Der Sprin­ter legt in einer Sekun­de etwa 10,44 Meter zurück. x2=20,88 – x2=41,76 – x2= 83,52 – x2=167,04 Meter in einer Sekun­de. Eine vier­ma­li­ge Ver­dop­pe­lung der Geschwin­dig­keit wür­de den Läu­fer in einer Sekun­de um fast die dop­pel­te Distanz über das Ziel hin­aus­schie­ßen las­sen. Bzw. ver­liert sich eine immer län­ge­re Strecke in immer kür­ze­rer Zeit.

Mit Pro­the­se: Der Welt­re­kord für die 100 Meter bei Sprin­tern mit Pro­the­se liegt im Bereich von 10,57 Sekun­den und wur­de von Jon­nie Pea­cock im Jahr 2012 auf­ge­stellt. Der genaue Rekord kann je nach Klas­si­fi­zie­rung (z. B. T43, T44) leicht vari­ie­ren.

Der Sprin­ter legt in einer Sekun­de 9,46 Meter zurück. x2=18,92- x2=37,84- x2= 75,68- x2=151,36 Meter in einer Sekun­de. Eine vier­ma­li­ge Ver­dop­pe­lung der Geschwin­dig­keit wür­de den Läu­fer in einer Sekun­de um bald die dop­pel­te Distanz über das Ziel hin­aus­schie­ßen las­sen. Bzw. es ver­liert sich eine immer län­ge­re Strecke in immer kür­ze­rer Zeit.

Welt­re­kor­de im 400-Meter-Sprint, Unter­schied noch 0,3m/s
ohne Pro­the­se: 9,30 Meter pro Sekun­de; etwa 9,30m/s
mit Pro­the­se: 9,00 Meter pro Sekun­de; etwa 9,0m/s

Bald sind die Para­lym­pics den gewöhn­li­chen über­le­gen und auf dem Weg in eine ganz sacht, natür­lich und human vor­an­stre­ben­de Cybor­gi­sie­rung.

Kann man sagen, sekünd­lich wird Strecke über­sprun­gen? Ent­wer­tet, abge­hängt, zum Unort?

In der Ten­denz läuft das auf eine Kör­per- und Raum­er­fah­rung hin­aus, wie bei Gedan­ken­sprün­gen, Film­schnitt, die Ver­kür­zung von U‑Bahntunneln auf Null, end­lich einem Sprint­bea­men als (Her-)Ausnahmeerfahrung.

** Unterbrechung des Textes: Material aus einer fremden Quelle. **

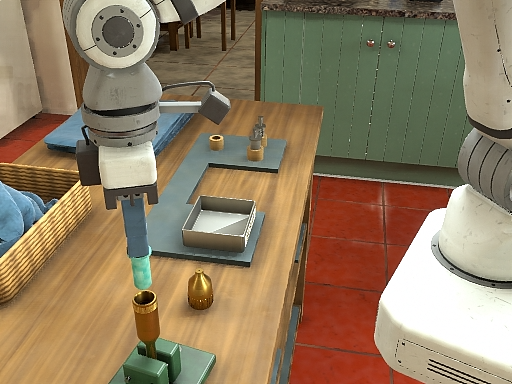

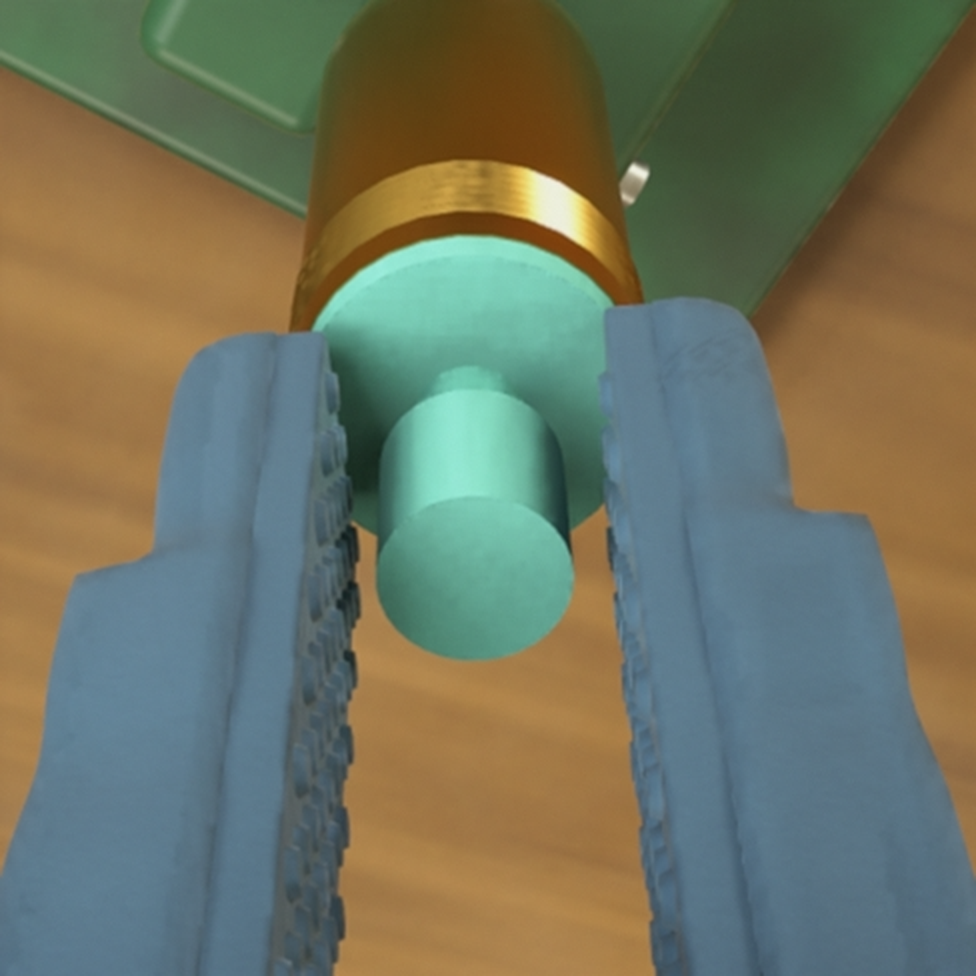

— Viel­leicht, da Sport durch­aus wie die Kunst dem Selbst­zweck hul­digt, berei­tet sich hier eine Gesell­schaft von Träu­mern vor, die dem Hier vom Jetzt immer schon ent­flo­hen sogar vor­aus ist.

Ohne HIER.

installiert zwei Gläser, halbvoll mit Salzlake 1
… instal­liert zwei Glä­ser halb­voll Lake, gesät­tig­te NaCl-Lösung.
H & J Video Detail 2, mit Lake zur Hälfte füllen

Ich möch­te dem von­sei­ten des Jetzt vom Hier ent­ge­gen­kom­men und habe zum Träu­men mit­ge­bracht.

Ich instal­lie­re zwei Trink­glä­ser je halb­voll mit Salz­was­ser, neben­ein­an­der direkt vor mir, zum Publi­kum hin.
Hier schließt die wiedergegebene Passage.